Salix carmanica

Scientific classification
- Kingdom: Plantae
- Clade: Tracheophytes
- Clade: Angiosperms
- Clade: Eudicots
- Clade: Rosids
- Order: Malpighiales
- Family: Salicaceae
- Genus: Salix
- Species: S. carmanica
- Binomial name: Salix carmanica Bornm. ex Goerz

= Salix carmanica =

- Genus: Salix
- Species: carmanica
- Authority: Bornm. ex Goerz

Shrub in the genus of willows

Salix carmanica is a species of willow found in Iran, in Afghanistan, and in China where it is cultivated. It large shrub with blue-green bark and yellowish, drooping branches. The leaf blades reach lengths of 3 to 5 centimeters, with young shoots even more.

==Taxonomy==
The species was described in 1934 by Rudolf Goerz.

==Description==
Salix carmanica is a shrub up to 6 meters high with a smooth, blue-green bark . The branches are yellowish, drooping, thin and bare. The leaves have linear, about 2 millimeters long, deciduous stipules with a serrated leaf margin. The leaf blade is obsolete, 3 to 5 centimeters long and 5 to 7 millimeters wide, also longer on young shoots, short pointed, with a wedge-shaped base and a finely serrated leaf margin. Both sides of the leaf are colored the same, initially slightly tomentose and later almost bare.

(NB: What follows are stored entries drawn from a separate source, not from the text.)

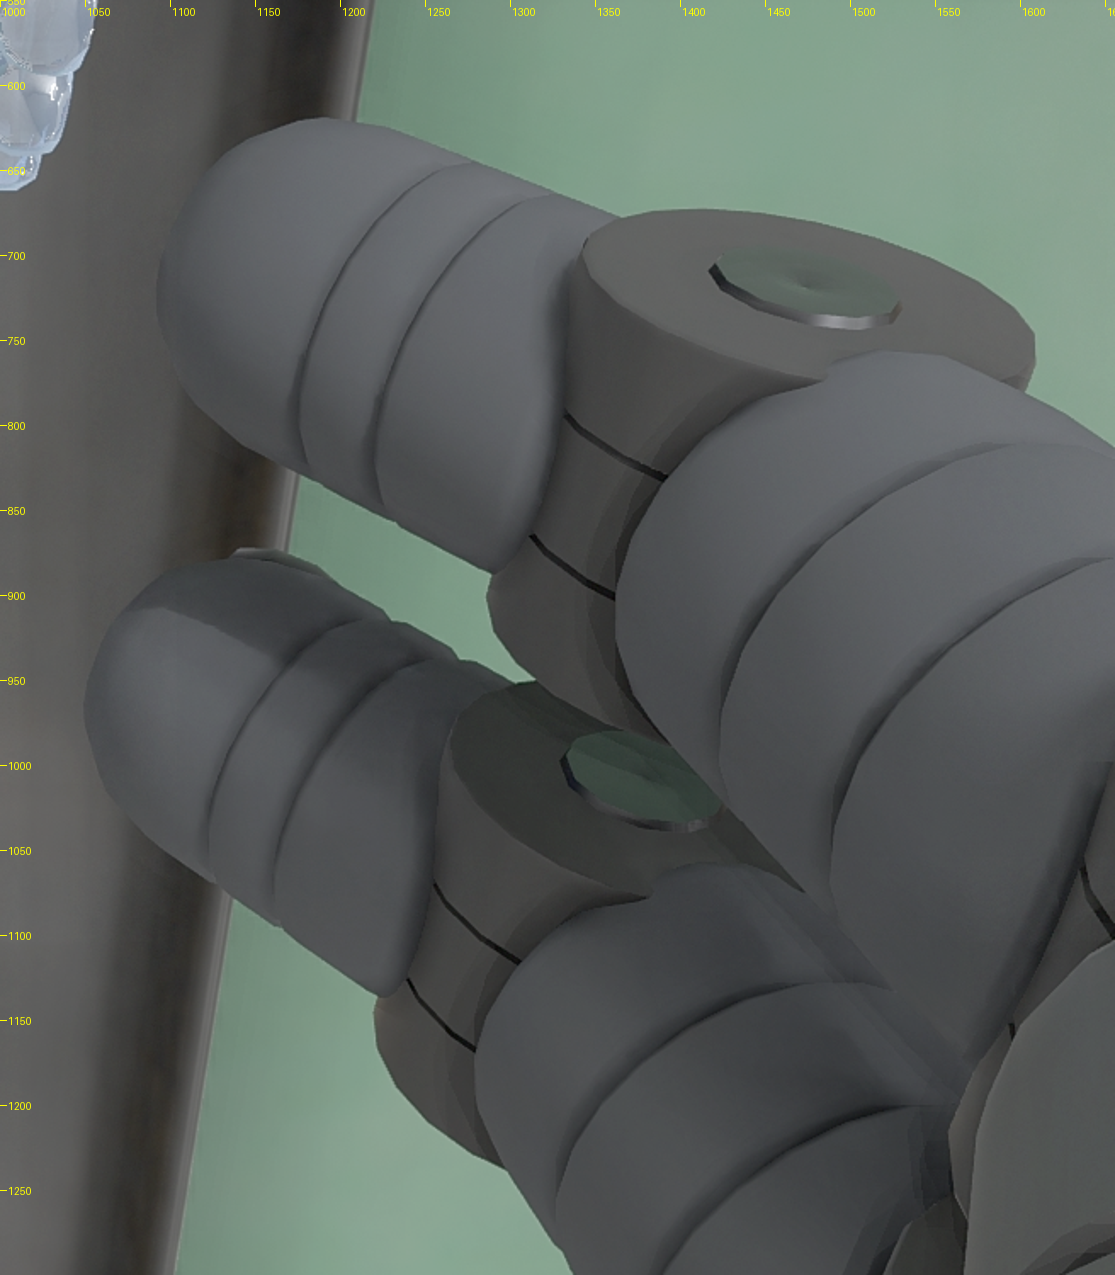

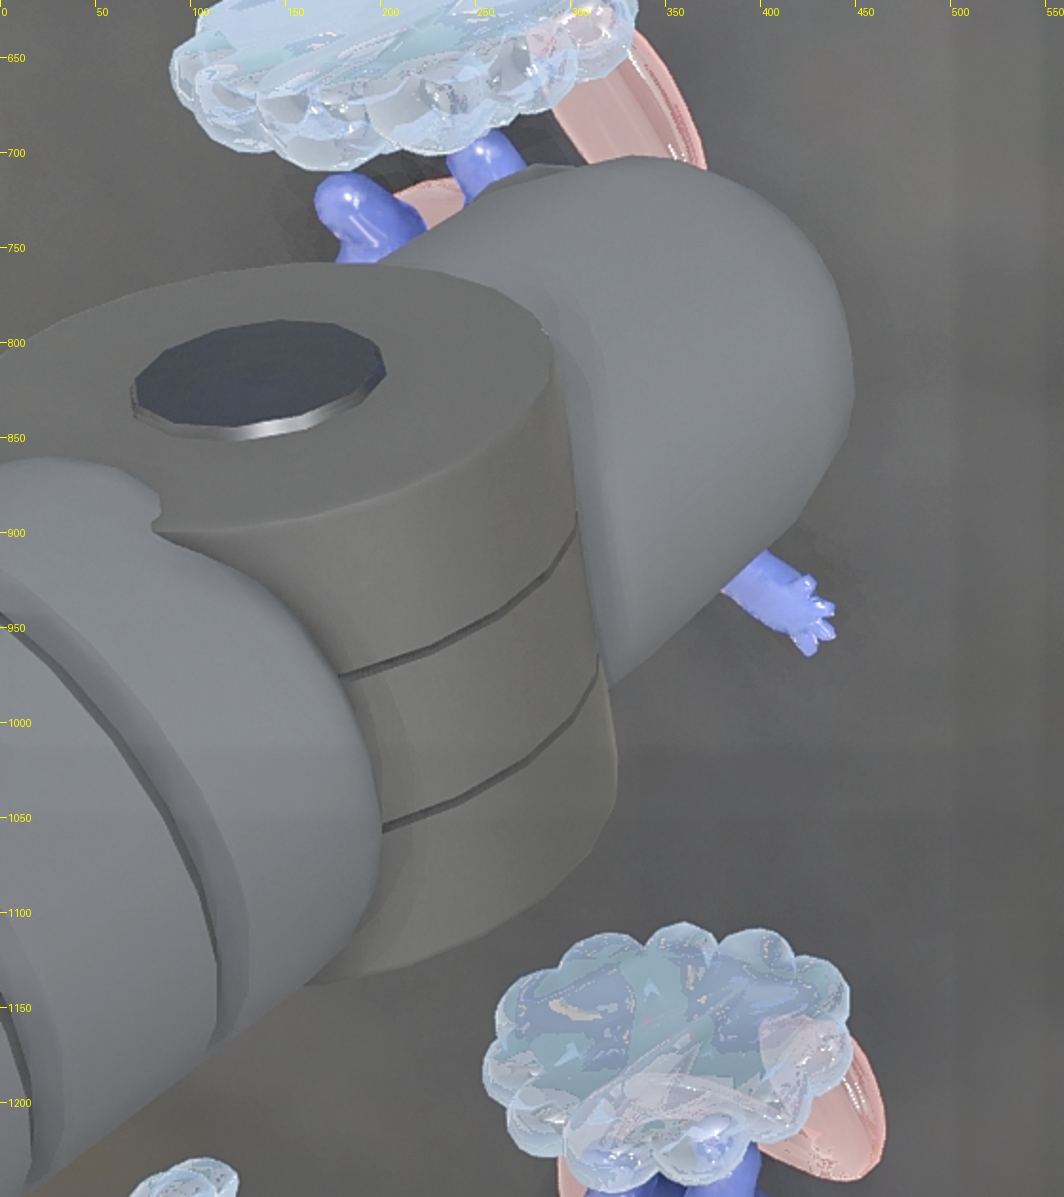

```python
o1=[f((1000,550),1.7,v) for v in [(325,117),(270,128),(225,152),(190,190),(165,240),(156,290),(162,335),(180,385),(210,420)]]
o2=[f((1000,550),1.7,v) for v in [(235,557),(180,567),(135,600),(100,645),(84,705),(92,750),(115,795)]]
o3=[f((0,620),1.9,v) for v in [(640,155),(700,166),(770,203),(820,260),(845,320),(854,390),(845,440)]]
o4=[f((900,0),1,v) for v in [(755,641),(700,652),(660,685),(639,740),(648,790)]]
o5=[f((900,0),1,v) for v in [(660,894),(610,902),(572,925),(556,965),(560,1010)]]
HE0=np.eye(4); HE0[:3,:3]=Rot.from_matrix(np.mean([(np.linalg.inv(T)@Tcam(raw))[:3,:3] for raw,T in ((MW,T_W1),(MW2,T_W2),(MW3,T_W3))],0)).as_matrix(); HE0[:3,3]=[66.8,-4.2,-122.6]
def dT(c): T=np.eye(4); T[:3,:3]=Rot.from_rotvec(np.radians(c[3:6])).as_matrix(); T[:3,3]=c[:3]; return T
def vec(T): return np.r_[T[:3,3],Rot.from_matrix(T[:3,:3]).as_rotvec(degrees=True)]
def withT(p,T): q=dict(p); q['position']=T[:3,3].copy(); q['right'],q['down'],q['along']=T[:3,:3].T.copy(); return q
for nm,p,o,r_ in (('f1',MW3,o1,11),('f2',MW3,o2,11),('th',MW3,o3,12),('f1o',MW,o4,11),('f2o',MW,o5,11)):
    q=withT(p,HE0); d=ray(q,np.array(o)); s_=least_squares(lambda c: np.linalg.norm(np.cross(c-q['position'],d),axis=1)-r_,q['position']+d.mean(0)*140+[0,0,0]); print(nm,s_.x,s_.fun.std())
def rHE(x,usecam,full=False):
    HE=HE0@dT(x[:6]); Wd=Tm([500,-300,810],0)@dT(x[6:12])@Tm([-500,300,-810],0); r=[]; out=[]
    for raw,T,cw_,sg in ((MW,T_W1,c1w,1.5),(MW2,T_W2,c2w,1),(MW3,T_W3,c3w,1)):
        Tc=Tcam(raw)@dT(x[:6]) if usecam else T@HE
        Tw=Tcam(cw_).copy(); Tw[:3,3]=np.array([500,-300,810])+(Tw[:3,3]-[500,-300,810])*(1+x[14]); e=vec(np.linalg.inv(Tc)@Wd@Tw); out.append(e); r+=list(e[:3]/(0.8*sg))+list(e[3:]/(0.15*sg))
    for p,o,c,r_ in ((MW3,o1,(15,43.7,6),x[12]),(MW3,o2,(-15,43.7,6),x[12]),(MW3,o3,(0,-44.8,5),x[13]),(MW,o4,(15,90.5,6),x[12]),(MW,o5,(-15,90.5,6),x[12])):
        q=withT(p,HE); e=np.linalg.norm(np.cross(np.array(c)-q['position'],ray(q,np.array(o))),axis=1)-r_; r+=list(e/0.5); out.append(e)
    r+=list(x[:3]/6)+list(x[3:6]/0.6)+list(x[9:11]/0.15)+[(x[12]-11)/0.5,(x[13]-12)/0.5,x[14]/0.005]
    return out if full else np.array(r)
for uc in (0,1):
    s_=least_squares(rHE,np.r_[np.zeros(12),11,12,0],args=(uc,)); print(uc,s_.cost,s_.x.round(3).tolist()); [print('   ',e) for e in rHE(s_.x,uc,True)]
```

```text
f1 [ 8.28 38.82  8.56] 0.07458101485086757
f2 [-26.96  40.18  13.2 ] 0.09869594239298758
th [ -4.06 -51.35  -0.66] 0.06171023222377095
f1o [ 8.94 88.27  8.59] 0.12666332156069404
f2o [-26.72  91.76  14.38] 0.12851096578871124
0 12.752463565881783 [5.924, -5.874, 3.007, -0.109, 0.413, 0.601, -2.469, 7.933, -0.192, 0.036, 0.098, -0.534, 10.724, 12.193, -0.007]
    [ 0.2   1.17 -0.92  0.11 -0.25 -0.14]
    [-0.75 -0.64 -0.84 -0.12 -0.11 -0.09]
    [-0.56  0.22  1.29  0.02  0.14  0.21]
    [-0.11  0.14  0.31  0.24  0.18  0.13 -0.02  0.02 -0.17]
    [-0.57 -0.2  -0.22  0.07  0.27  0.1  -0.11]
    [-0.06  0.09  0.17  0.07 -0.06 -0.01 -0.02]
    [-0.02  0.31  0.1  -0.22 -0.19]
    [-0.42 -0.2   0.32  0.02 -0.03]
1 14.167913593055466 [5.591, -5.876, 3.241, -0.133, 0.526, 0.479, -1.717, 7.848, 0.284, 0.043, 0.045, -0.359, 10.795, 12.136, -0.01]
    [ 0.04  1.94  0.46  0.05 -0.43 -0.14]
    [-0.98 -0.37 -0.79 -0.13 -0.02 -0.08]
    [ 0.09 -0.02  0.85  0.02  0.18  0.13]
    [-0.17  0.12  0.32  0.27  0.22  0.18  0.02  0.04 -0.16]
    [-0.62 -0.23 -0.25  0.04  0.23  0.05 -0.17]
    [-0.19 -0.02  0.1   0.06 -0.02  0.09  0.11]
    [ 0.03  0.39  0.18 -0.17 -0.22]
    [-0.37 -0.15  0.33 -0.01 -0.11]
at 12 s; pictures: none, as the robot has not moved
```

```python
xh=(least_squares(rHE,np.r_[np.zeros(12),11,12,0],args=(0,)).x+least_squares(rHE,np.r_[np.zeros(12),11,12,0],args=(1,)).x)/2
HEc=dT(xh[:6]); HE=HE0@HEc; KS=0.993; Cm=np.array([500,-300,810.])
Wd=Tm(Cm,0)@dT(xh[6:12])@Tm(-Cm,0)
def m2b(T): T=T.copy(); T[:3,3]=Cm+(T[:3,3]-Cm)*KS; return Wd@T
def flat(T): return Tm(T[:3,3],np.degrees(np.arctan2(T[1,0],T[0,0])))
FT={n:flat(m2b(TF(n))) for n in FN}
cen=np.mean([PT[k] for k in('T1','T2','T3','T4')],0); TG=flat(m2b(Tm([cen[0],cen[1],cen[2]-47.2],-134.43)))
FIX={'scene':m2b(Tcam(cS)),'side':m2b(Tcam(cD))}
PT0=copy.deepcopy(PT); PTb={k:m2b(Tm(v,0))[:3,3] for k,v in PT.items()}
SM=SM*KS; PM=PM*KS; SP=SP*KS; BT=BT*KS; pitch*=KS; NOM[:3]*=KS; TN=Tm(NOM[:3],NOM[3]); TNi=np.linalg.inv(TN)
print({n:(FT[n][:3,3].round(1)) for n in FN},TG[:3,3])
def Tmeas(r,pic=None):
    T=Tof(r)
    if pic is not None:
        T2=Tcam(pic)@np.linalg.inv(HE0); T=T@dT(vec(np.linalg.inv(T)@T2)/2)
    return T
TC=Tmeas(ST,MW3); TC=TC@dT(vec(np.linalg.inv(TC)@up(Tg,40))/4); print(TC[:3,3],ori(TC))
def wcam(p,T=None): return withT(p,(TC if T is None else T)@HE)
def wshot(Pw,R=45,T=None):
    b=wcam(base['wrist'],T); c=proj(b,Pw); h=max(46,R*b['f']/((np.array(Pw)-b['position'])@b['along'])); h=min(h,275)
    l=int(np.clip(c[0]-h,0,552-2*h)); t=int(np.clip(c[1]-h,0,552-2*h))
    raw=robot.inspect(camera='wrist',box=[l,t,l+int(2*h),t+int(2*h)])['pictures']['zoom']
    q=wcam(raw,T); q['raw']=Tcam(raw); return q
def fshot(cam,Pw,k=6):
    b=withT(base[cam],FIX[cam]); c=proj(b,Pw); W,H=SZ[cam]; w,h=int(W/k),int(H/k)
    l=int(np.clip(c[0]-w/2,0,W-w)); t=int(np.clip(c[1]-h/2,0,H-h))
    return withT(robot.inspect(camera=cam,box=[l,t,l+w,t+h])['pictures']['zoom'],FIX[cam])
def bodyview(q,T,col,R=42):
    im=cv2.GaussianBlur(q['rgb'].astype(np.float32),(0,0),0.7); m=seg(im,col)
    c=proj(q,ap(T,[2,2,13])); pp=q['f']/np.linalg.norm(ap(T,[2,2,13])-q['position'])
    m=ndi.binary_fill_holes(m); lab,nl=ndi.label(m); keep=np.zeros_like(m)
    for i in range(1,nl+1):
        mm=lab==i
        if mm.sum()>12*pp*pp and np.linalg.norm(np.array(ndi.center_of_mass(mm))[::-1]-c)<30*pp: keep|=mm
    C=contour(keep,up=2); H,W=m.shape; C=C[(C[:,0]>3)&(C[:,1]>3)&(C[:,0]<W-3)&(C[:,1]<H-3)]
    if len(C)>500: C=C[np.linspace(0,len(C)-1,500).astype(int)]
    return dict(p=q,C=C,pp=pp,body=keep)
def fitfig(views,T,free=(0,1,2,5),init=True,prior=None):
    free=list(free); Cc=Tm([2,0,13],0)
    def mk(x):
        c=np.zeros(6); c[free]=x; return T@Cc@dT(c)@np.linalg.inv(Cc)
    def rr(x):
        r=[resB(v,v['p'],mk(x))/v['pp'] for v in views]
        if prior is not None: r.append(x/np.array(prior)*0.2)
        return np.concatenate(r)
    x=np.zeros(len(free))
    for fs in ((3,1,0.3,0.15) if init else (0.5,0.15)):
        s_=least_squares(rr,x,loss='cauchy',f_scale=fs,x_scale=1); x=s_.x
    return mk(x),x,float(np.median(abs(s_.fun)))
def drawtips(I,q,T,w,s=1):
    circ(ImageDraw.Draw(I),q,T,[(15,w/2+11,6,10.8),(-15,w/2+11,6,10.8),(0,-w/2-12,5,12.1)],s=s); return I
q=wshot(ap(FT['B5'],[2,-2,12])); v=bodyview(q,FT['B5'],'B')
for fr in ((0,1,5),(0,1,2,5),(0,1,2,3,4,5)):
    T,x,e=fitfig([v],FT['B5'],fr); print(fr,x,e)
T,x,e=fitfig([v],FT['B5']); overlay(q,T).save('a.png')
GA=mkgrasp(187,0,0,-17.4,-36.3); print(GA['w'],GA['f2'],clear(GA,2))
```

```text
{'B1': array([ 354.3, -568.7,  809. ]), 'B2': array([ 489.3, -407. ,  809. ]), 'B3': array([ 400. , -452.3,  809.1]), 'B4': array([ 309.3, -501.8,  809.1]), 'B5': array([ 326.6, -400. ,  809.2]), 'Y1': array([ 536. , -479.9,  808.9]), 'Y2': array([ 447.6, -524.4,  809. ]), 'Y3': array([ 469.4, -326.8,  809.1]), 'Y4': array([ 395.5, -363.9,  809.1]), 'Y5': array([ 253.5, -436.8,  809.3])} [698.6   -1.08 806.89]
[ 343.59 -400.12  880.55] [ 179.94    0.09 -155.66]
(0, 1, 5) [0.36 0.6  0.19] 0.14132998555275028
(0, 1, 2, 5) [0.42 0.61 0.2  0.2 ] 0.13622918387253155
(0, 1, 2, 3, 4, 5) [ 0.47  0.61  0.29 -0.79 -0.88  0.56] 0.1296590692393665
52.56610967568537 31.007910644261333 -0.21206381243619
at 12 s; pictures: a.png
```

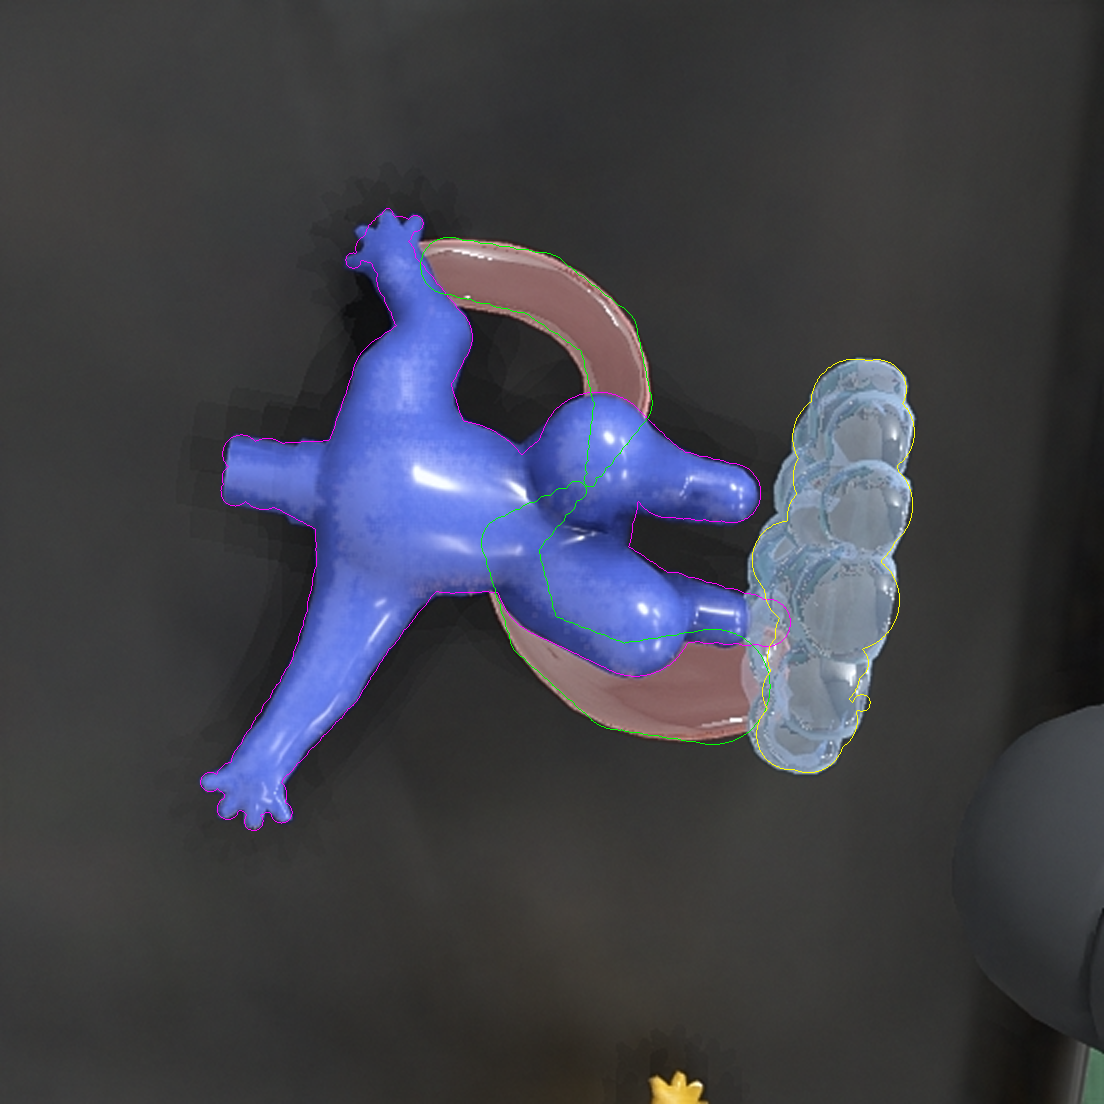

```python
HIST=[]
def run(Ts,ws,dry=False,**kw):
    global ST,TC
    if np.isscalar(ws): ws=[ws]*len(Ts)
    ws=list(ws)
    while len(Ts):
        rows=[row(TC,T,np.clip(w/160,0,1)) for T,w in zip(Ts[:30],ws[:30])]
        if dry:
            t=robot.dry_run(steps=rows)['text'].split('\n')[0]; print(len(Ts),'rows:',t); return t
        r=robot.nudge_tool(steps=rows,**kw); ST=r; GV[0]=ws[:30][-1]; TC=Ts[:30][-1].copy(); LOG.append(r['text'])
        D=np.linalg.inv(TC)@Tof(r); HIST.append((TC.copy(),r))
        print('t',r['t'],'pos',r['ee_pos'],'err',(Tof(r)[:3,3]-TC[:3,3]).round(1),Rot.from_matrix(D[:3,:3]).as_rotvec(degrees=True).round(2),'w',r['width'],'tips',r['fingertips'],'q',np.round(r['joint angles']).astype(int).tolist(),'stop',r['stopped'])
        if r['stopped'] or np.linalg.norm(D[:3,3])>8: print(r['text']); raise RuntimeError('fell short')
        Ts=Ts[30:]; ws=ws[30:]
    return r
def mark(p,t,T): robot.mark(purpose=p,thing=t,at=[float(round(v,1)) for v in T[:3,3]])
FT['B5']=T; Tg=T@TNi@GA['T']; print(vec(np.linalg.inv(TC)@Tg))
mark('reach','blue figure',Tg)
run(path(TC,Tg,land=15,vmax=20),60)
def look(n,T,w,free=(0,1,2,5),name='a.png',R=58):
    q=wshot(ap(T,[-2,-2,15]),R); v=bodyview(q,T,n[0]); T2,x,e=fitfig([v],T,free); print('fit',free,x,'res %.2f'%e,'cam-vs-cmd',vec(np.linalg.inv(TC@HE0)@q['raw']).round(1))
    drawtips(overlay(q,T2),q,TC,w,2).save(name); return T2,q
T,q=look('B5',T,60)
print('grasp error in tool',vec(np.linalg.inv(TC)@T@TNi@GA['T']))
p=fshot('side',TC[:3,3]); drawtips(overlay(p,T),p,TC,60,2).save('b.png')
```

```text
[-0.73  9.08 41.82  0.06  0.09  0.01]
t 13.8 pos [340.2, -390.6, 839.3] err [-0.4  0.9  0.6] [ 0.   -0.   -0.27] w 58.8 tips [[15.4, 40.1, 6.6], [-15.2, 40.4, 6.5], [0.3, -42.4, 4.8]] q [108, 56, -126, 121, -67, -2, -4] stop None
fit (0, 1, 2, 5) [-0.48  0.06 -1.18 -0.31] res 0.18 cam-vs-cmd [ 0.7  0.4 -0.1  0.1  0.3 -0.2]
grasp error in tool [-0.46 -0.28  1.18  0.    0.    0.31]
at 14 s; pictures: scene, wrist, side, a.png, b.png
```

Male inflorescences are unknown. The female inflorescences are 1 to 2.5 centimeters long catkins with an approximately 1 centimeter long, tomentose-haired stem with two to three leaves. The bracts are yellowish green, oblong-obovate, about 1.5 millimeters long, with a truncated, edged tip, and bare underside. They fall off as the fruit ripens. The female flowers have a linear-lanceolate, about 1 millimeter long, glabrous or slightly hairy, sterile and 1 millimeter long stalked ovary . The stylus is about 0.4 millimeters long, the scaris two- to four-lobed. Salix carmanica flowers around the time the leaves shoot in May.

==Range==
The natural range is in Iran, Afghanistan, and Chinese Xinjiang.

==Literature==
- Wu Zheng-yi, Peter H. Raven (Hrsg.): Flora of China. Volume 4: Cycadaceae through Fagaceae. Science Press/Missouri Botanical Garden Press, Beijing/St. Louis 1999, ISBN 0-915279-70-3, p. 267, 270 (englisch).
- Rudolf Görz: Einige kritische Salices aus Persien. Repertorium specierum novarum regni vegetabilis, vol. 35, Berlin-Dahlem 1934, p. 283–292.